Most significantly, our intelligence (we could call it our sixth sense) is severely limited.  We can only think about one thing at a time.  We cannot command our brain to recall any/all details that it has absorbed.  Our intelligence is limited to the knowledge our brain can store, analyze, and recall.  We simply do not have access to all the information we need at all the times we need it.  Apart from cursory validations from the internet and other second-hand sources, we have very few tools at our disposal for determining whether or not something is true or false, objective or biased.

If we are the products of our genetic makeup and our environments, if cultural and social forces bind our hands and hold our tongues, and if our choices are so constrained by the reality of our conditions, how can we possibly talk about individuality and free will with any seriousness?  Are we deluded when we think (or feel) that we have freedom, or when we value our "uniqueness" and character?

Friends, family, everyone else....

This awareness of our own condition is our ticket out of it.  Free will may (or may not) be a man-made construct, a delusion on par with religion's soul; but awareness of the barriers to freedom shall, at the very least, allow us to escape from fate, from the will of others, from the shackles that bind.

Something happens when a person says "I am a muslim because my parents were muslims" or "I am a Mormon because my parents were Mormon" or "I yell at my kids because my parents yelled at me" or "I like country music because my dad listened to country music".  The realization is made that a personal choice was never made.  New questions arise: "How do I make a personal choice? What should I consider? Are the things that others say are true, really true? What can I really know to be true? How do I feel? What do I want?"

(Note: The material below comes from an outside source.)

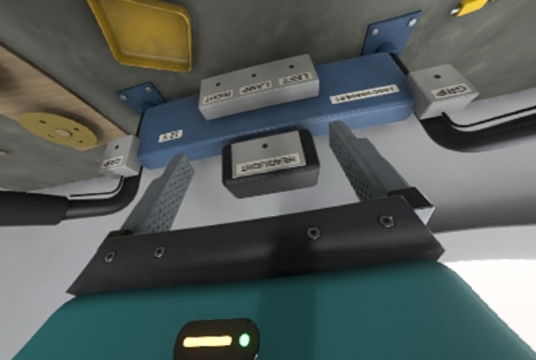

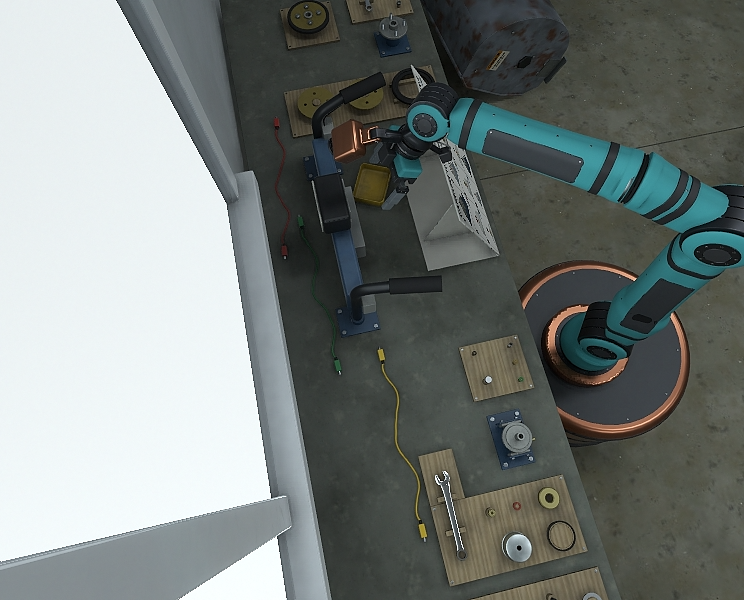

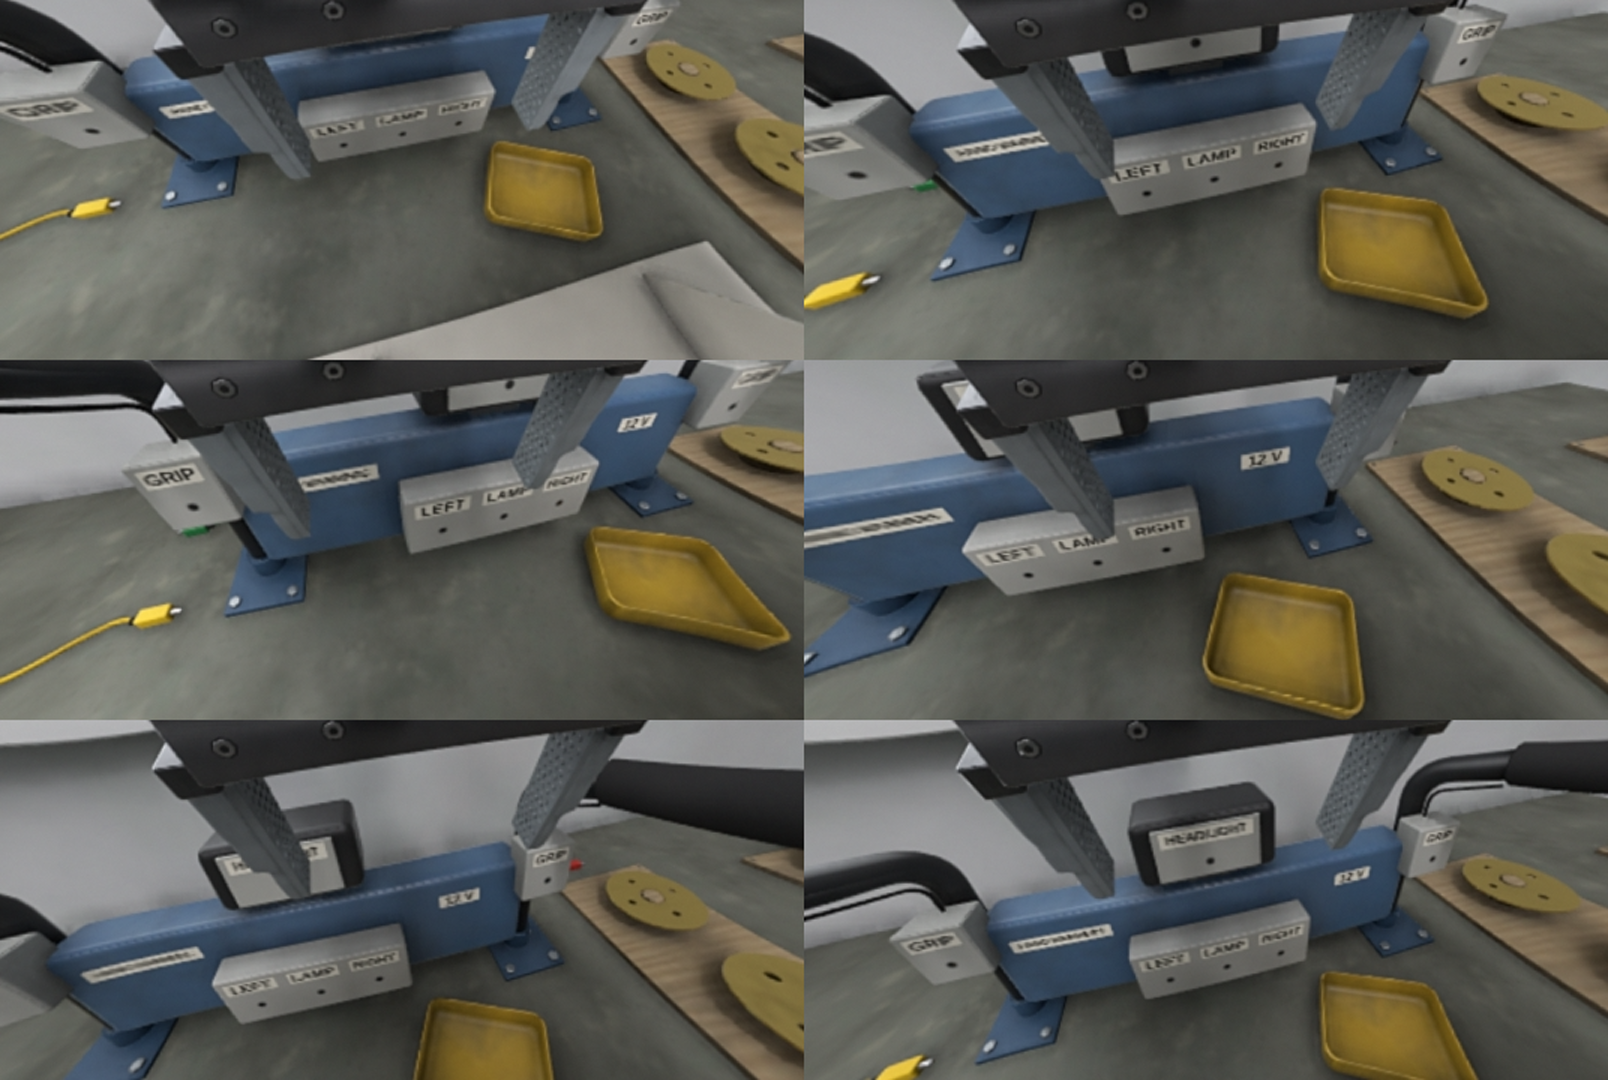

Freedom and free will comes from questioning, which brings us closer to the truth, which allows us to discover all that we don't know, and allows us to ponder all of our choices.

Freedom and free will comes from knowledge.  Simply knowing more widens our understanding, maximizes our choices, and ensures that the choices we make will be the best for ourselves.

When we realize that so much of what people commit themselves to is based on unsupported, unscientific claims, and when we become aware of the specific ways we are compelled to believe things that are not true, we become able to free ourselves from such commitments, view the universe through a wider lens, and act on behalf of all people (as opposed to one narrow sighted cause).

Let's take a break from the sermon...

I've talked about free will several times before.  I'm motivated to find a positive spin on our severely limited freedom.  I guess to me its a very positive thing to shake off the ties that bind (if I can use some popular cliches).  A slave who escaped his chains still had the same universal limits on absolute freedom that you or I have (as discussed above), but the relative freedom he gained was enough to cause him to cry or sing for joy. The freedom the slave gained and the freedom we gain in small parts when we are empowered to make our own educated choices are cause for jubilation.

So let's not get ahead of ourselves and think that we can save the classical religious/philosophical notion of free will from other philosophers who have attacked it.  Everyone should be able to concede the basic point that free will is, in the least, severely limited/retarded.  In essence, in my mind, those philosophers have won the argument.

Instead, let's continue to fight the physical and intellectual enemies of freedom.  Simply put, this is the liberal cause:  To maximize individual freedom whenever, wherever possible.  And to oppose forces that seek to impose unscientific, anti-rational, and anti-humanistic ideologies on the freedoms and rights of the individual.

While we're at it, let's continue to look for creative ways to win back free will from the intellectuals who have so little regard for it.